If the modern exterior with a mix of limestone, brick, concrete, and glass looks like it should be a for-sale building, there’s good reason. The property, 119th and Third, was designed for upscale buyers but was switched to rentals this past May due to the tough economy.
In 2006, Forest Hills, N.Y.-based Third Avenue Associates, with Forest Hills, N.Y.-based Muss Development Co. as the development partner, hired New York-based Barry Rice Architect to design a 12-story structure in the East Harlem neighborhood, also known as Spanish Harlem, close to the northern part of Central Park. “The neighborhood was evolving,” says principal Barry Rice. “This was planned as one of seven to eight new buildings, the first wave of new development.”

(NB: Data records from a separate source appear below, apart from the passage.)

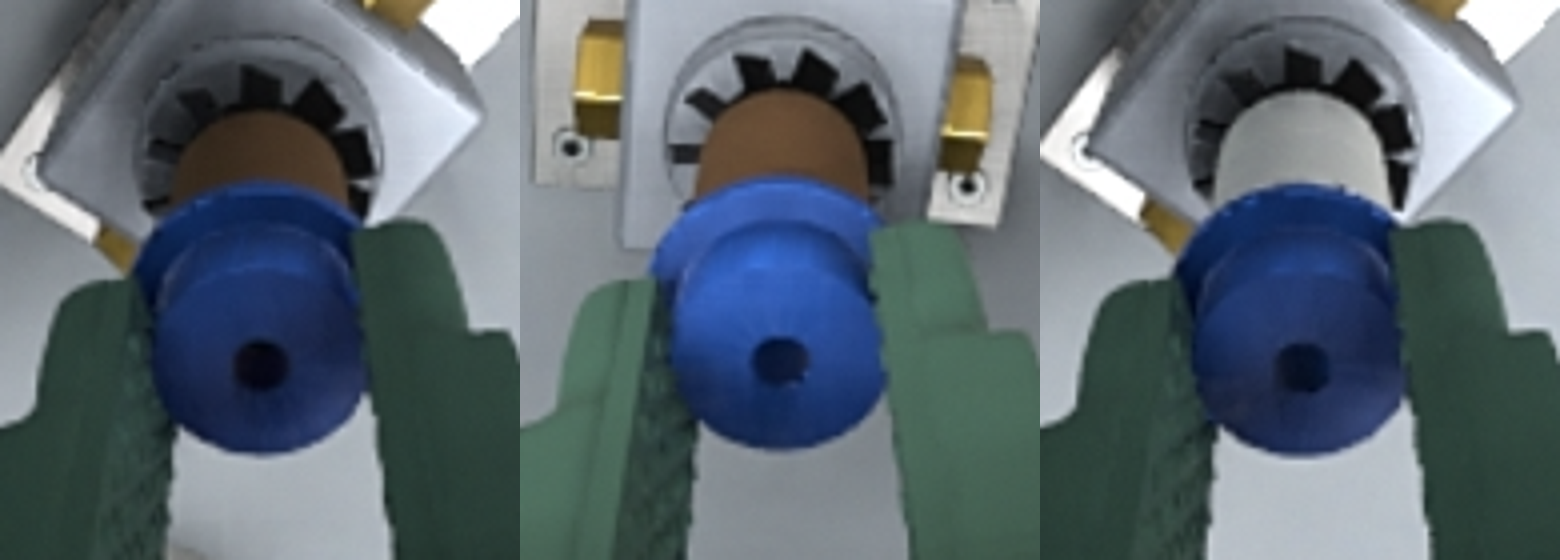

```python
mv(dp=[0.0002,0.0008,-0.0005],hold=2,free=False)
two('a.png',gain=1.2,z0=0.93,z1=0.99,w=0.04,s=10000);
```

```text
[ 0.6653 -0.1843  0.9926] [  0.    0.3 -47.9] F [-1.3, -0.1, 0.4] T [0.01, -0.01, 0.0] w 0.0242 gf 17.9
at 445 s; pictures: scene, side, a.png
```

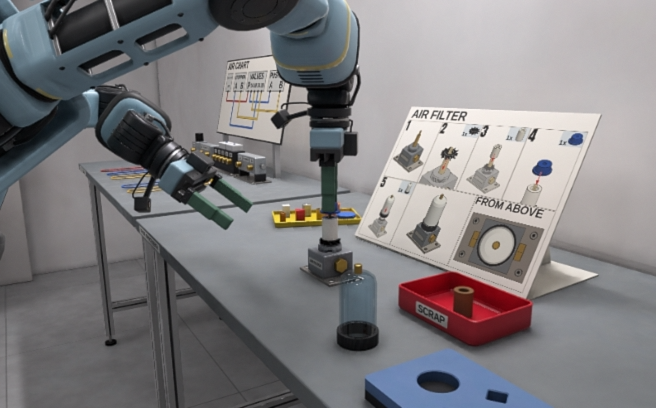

Rice’s goal was to find an architectural vocabulary that fit the low-rise scale of its mixed-use neighborhood, yet would take a step forward and appeal to buyers. He designed the stepped-back look in different materials for an intimate scale. Light-colored brick pays homage to a neighborhood material, while generous glazing brings light and views into the interior.
Ground was broken February 2008. The 90 units were marketed three months later, with one-bedrooms priced between $385,000 and $575,000. A year later, the economic downturn convinced the developer to switch to leases.

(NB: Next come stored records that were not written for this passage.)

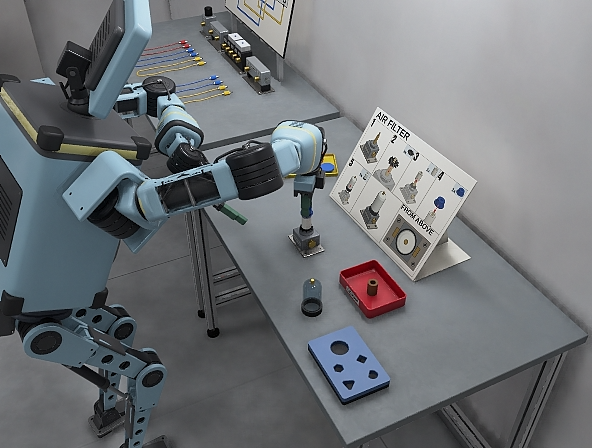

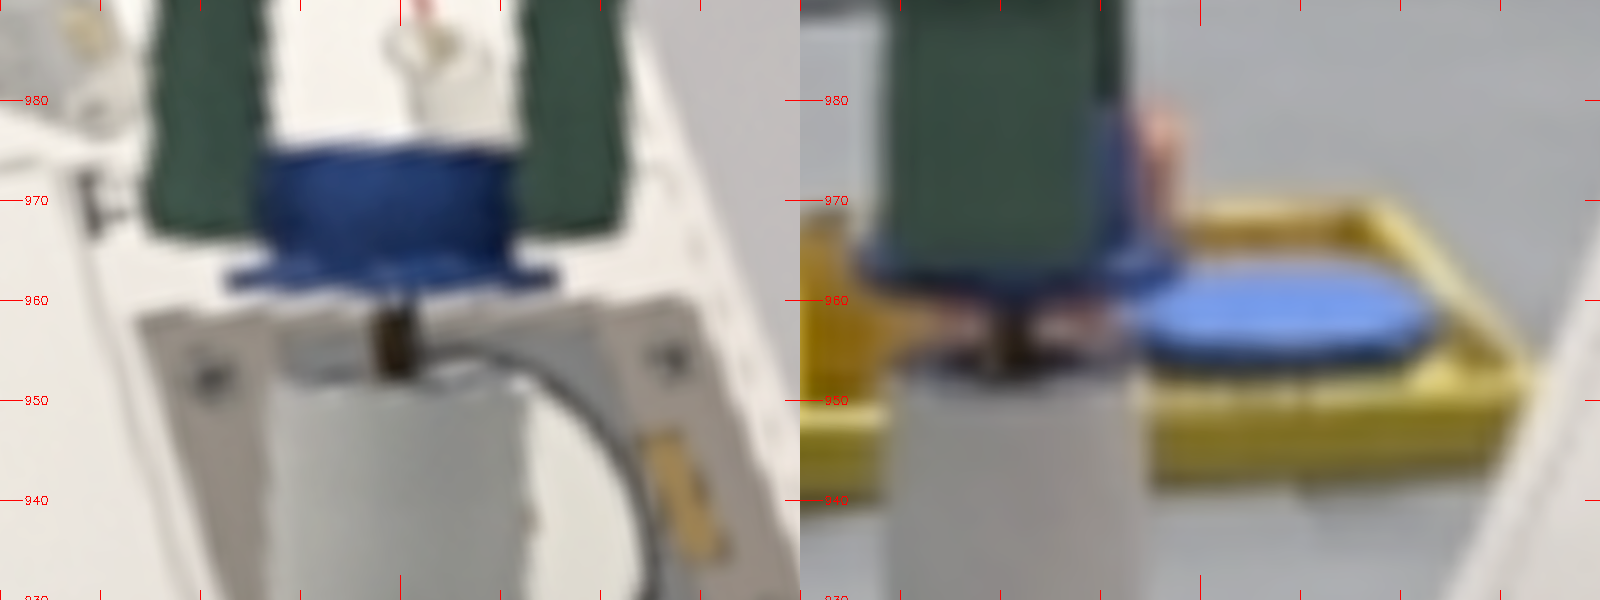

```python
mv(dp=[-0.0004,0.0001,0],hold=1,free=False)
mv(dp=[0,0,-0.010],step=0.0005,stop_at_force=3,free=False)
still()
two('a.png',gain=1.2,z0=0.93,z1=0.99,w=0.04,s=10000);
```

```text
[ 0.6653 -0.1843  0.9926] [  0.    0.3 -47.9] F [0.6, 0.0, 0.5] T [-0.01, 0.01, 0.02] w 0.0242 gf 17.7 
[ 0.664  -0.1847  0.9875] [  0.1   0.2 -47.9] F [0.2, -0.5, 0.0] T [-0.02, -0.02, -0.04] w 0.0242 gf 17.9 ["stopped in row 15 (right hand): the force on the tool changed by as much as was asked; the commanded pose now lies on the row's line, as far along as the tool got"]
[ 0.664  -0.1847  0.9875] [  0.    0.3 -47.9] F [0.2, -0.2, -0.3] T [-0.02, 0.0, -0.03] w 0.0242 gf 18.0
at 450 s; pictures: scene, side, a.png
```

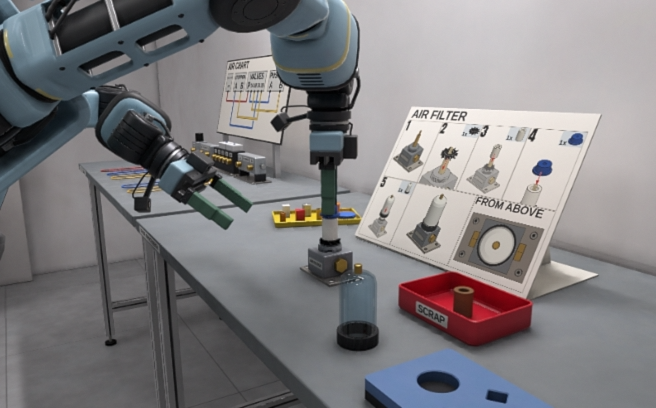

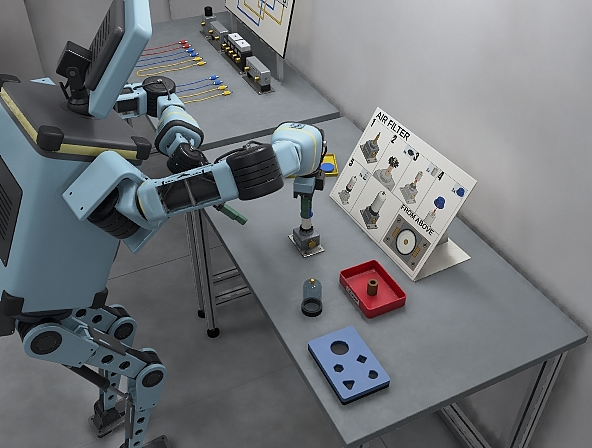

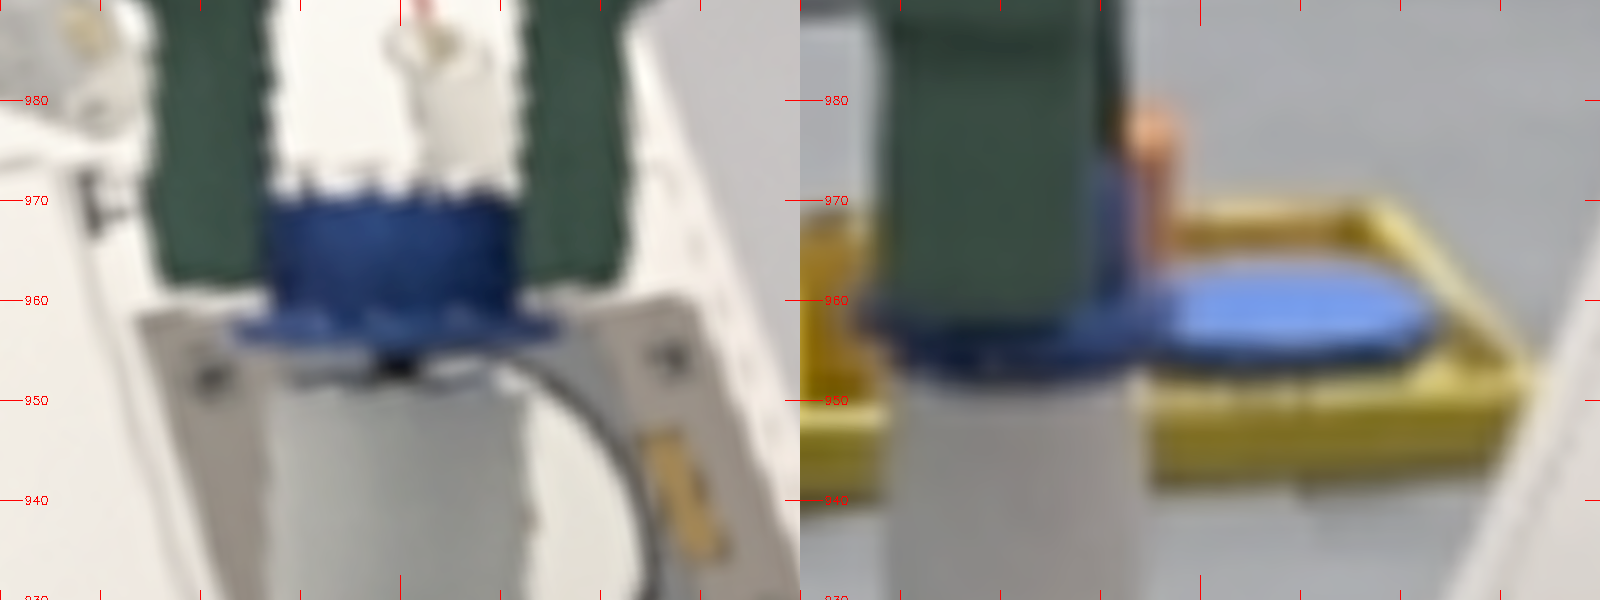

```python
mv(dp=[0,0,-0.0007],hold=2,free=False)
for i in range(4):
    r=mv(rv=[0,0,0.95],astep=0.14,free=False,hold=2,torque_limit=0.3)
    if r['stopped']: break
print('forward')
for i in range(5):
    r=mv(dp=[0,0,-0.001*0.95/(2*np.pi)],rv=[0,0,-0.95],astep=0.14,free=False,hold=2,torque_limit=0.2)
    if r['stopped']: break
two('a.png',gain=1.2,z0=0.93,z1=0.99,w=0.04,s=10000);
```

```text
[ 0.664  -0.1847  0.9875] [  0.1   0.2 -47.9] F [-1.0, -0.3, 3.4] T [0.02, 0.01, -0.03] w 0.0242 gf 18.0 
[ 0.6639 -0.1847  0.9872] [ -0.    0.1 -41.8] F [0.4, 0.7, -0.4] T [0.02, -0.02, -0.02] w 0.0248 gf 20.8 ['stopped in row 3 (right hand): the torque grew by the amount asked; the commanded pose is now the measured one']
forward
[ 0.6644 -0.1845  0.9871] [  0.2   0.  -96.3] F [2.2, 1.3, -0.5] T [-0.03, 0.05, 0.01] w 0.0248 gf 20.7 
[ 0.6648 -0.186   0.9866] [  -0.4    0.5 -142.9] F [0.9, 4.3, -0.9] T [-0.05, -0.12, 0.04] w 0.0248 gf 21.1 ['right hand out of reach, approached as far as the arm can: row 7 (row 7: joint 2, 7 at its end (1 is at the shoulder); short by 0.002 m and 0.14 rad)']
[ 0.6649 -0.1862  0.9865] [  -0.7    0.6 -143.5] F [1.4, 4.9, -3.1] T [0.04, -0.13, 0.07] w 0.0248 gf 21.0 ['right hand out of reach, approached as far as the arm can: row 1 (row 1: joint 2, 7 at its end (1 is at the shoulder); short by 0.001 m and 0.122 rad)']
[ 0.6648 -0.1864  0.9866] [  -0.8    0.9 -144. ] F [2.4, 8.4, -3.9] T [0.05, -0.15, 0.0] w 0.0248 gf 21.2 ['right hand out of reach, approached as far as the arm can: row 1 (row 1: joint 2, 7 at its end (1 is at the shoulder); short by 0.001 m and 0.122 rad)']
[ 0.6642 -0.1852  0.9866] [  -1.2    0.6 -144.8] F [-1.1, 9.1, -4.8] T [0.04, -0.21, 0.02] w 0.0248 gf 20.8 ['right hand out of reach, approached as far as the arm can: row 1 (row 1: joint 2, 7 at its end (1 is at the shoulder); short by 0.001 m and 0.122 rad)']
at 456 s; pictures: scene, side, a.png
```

Renters are the beneficiaries of a 24-hour concierge and refrigerated storage locker in the slate-paved lobby; a third-floor windowed gym; indoor parking; and an 1,800-square-foot rooftop terrace with private cabanas. Apartment units reflect Rice’s same attention to detail with 8-foot windows; 9-foot ceilings with coffer styling; granite countertops in the loft-style kitchens; marbled bathrooms; and oak flooring.
Rent-stabilized prices are another draw. The smallest unit, a 555-square-foot studio, leases for $1,650 on a 26-month lease, and the largest—a 1,595-square-foot, three-bedroom with a terrace—goes for $4,750. Roughly 35 percent of the units are leased.